4.一人で抱え込まず相談することが解決の糸口になる
現在は『発達障がい』という言葉が浸透しており、発達を一番近くで見ている母親や父親から発達障がいではないかという疑問が出てくることも増えてきました。しかし、やはり軽度であれば発達障がいに気が付かないケースも多くあり、乳幼児健診や就学前健診で指摘されることもあります。
特にこだわりが強かったり癇癪を起してしまうことがある場合だと、外出することに気を使ったり、不安に感じることもあり、『どうして他の子のように出来ないのだろう』『育て方やしつけが悪かったのか』と自己嫌悪に陥り親の精神的な負担が増えてきてしまう可能性もあります。また、発達障がいに対して理解がない場合であれば、親が甘やかしているからだと責められるケースもあります。
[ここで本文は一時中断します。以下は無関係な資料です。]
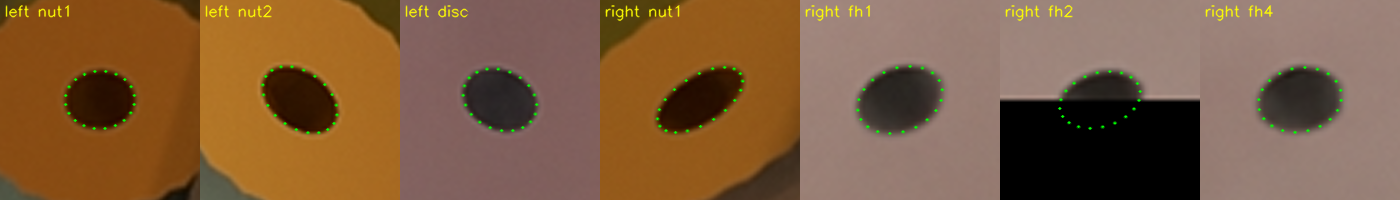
育てにくい、子育てで悩んでしまうことが多いと感じる時には、近くにいる人や相談窓口に問い合わせをしてみることが大切です。もしも、内容により発達障害の可能性があるとわかった場合には、適切な施設や接し方、対応方法などを知ることが出来ます。友人や親、兄弟に相談してみたり、近くに知り合いがいない場合であれば、自治体の発達相談や子育ての相談窓口で話をしてみましょう。大切なことは、育てにくさを感じたり、子育てについて悩みがある場合には一人で抱え込まないことです。
5.まとめ
発達障がいの子どもはその特性から、周囲はどう接すればよいかや、興奮した時にはどうすればよいかわからないという意見が多く見られます。現在は発達障がいは決して珍しい障害ではなく、芸能人や著名人でも多くの方が公表されています。発達障がいは本人に加えて周りの人の理解が必要不可欠です。特性ということを理解してもらうことで、その子にとって最適なサポートや学びをすることが出来ます。困難な事に対してサポートやトレーニングを行っていくことで、社会性やコミュニケーション能力を培うことに繋がり、将来自立した生活を送ることへ繋がっていきます。そのためにも、まずは親や周囲の大人が、発達障がいがある人に対しての接し方や工夫の仕方を覚えていくことが大切です。
障がいがある人もない人も、お互いを尊重し合い理解を深め共に生きていくためにも、相手がどのようなサポートが必要か、どういった工夫をすれば乗り越えることが出来るのか、ということを把握しておきましょう。